Id. at 288-89 (citation modified). Here, Plaintiff argues that the ALJ failed to address the issue of collateral estoppel, which purportedly applies in this case because Plaintiff was previously found disabled under Listing 12.05B and awarded benefits in 2012. (See Dkt. 7-1 at 15-17; see also Dkt. 3 at 127-129 (copy of Appeals Council decision finding that Plaintiff met the requirements
of Listing 12.05B and awarding him benefits on April 4, 2012)). The Court is not persuaded by Plaintiff’s argument for two reasons. First, it is not clear that collateral estoppel would apply in this case. Plaintiff was incarcerated for a period of more than 12 months following his previous award of benefits, and as a result, his benefits were terminated and he had to file a new application. See 42
U.S.C. §§ 1382(e)(1)(A), 1383(j)(1)(B); see also Willie A. K. v. Comm’r of Soc. Sec., No. 1:22-CV-474-JJM, 2025 WL 410062, at *4 (W.D.N.Y. Feb. 6, 2025) (“[W]here an individual’s eligibility for SSI benefits is terminated due to incarceration, such individual is required to make a new application, and the consideration of such application is conducted ‘without deference to prior findings.’” (quoting Maurice Johnson B. v. Commissioner of Social Security, 2024 WL 4273350, at *3 (W.D.N.Y. 2024))); Singletary v. Allen, No. 11-CV-6055, 2012 WL 3204071, at *7 (W.D.N.Y. Aug. 3, 2012) (“When
[SSI] benefits are terminated because of the incarceration of the recipient, the individual must reapply for benefits under section [1382] and meet the requirements for disability under the section.”); Reginald J. v. O’Malley, No. 22 C 6459, 2024 WL 5119900, at *3 (N.D. Ill. Dec. 16, 2024) (rejecting application of res judicata or collateral estoppel where benefits were stopped due to incarceration because plaintiff’s new application covered the
time period following the new application and the prior determination had no preclusive effect). Second, even if the ALJ had considered the prior disability determination, Plaintiff’s previous award of benefits was based on a prior version of Listing 12.05B, which required only a valid verbal, performance, or full-scale IQ of 59 or less, whereas the version of
Listing 12.05B applicable here required: (1) either a full-scale IQ score of 70 or lower, or a full-scale IQ score of 71 through 75 accompanied by a verbal or a performance IQ score of 70 or lower; (2) either an extreme impairment in one, or a marked impairment in two, of the four “paragraph B” areas of mental work-related functioning; and (3) evidence demonstrating or supporting the conclusion that the disorder began prior to age 22.
Compare 75 Fed.
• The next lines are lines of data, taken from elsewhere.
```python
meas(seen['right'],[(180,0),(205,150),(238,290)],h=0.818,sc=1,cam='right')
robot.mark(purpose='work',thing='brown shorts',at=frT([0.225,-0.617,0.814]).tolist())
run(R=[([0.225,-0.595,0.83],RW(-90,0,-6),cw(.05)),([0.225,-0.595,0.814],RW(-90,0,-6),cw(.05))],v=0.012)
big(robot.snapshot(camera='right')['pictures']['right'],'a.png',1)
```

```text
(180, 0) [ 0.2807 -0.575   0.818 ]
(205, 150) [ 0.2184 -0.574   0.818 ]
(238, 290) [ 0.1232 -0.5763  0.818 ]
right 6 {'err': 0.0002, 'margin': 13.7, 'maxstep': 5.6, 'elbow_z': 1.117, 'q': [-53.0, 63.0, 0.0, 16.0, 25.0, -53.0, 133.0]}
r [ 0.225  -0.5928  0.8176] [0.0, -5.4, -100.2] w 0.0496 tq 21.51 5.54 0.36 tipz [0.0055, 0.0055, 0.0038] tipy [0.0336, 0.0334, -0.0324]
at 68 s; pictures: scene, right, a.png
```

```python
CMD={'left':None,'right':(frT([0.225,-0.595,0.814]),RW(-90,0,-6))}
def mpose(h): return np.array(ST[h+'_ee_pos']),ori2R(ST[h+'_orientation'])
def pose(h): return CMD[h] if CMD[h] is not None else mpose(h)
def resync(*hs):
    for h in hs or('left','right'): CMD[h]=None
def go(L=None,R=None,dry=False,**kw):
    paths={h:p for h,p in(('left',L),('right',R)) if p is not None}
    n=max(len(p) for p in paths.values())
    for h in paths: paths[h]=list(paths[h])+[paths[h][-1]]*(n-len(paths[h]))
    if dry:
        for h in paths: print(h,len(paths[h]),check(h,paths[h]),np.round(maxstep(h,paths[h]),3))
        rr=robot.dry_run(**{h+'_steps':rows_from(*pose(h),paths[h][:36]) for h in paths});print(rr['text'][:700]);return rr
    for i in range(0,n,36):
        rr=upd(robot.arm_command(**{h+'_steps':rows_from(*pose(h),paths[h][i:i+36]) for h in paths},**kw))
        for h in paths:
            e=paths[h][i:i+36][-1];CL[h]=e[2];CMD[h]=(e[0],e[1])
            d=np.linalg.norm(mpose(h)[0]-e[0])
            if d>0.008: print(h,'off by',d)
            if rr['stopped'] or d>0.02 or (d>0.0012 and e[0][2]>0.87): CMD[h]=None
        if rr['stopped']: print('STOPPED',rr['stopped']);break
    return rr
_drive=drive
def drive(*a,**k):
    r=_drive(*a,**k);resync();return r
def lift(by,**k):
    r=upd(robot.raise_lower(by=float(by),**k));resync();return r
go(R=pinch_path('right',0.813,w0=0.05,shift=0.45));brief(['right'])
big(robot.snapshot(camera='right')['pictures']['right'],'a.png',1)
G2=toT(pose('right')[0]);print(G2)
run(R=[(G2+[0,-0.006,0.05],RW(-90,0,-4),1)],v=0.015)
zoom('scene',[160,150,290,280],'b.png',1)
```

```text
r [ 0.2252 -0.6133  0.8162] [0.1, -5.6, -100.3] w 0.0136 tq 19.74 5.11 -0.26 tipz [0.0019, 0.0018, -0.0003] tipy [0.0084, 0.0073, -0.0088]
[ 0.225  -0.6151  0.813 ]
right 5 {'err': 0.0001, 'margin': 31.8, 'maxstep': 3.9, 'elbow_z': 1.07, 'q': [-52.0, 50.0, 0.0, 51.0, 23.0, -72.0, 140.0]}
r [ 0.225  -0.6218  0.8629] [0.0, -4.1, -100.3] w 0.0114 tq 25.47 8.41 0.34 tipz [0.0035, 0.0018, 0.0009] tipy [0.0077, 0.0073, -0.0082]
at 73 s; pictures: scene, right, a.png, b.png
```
Reg. 51336, 51346 (Aug. 19, 2010) (version of Listing 12.05B under which Plaintiff was previously awarded benefits in 2012), with 81 Fed. Reg. 66138, 66155 (Sept. 26, 2016) (version of Listing 12.05B applicable here); see also Pollard v. Halter, 377 F.3d 183, 190-91 (2d Cir. 2004) (determining which version of the SSA’s rules applied to judicial review of an ALJ’s decision). Thus, the prior determination would not be dispositive of the issues before the ALJ on the 2015 application and any failure to consider the prior determination, even if required, was harmless. See Anthony G. v. Comm’r of Soc.
Sec., No. 24 CIV. 3852 (GWG), 2025 WL 1937314, at *8 (S.D.N.Y. July 15, 2025) (“Administrative res judicata is appropriately applied where a prior determination on the same facts and issues made by the Commissioner has become final by either administrative or judicial action.” (quoting Navan v. Astrue, 303 F. App’x 18, 20 (2d Cir. 2008))); Russell v. Kijakazi, No. CV 21-939, 2023 WL 2278651, at *8 (E.D. Pa. Feb. 27, 2023) (“[T]he
ALJ explained that the prior decision was not controlling because there was a change in the mental health listings, tr. at 15, and the ALJ was reviewing a period years after the original award of benefits, utilizing a subsequent change to the mental health listings, and the bases for Plaintiff's alleged disability had changed. Accordingly, Plaintiff is not entitled to relief on his collateral estoppel claim or the claim that the ALJ failed to or improperly
considered the prior administrative decision.”). Accordingly, Plaintiff is not entitled to remand on collateral estoppel grounds. B. Evaluation of Opinion Evidence In deciding a disability claim, an ALJ is tasked with “weigh[ing] all of the evidence available to make an RFC finding that [is] consistent with the record as a whole.” Matta
v. Astrue, 508 F. App’x 53, 56 (2d Cir. 2013); accord Schillo v. Kijakazi, 31 F.4th 64, 78 (2d Cir. 2022). A claimant’s RFC need not “perfectly correspond with any of the opinions of medical sources cited in his decision,” Matta, 508 F. App’x at 56, and remand for further administrative proceedings is unnecessary as long as the ALJ’s analysis “affords an adequate basis for meaningful judicial review, applies the proper legal standards, and is supported by substantial evidence,” see Cichocki v. Astrue, 729 F.3d 172, 177 (2d Cir. 2013).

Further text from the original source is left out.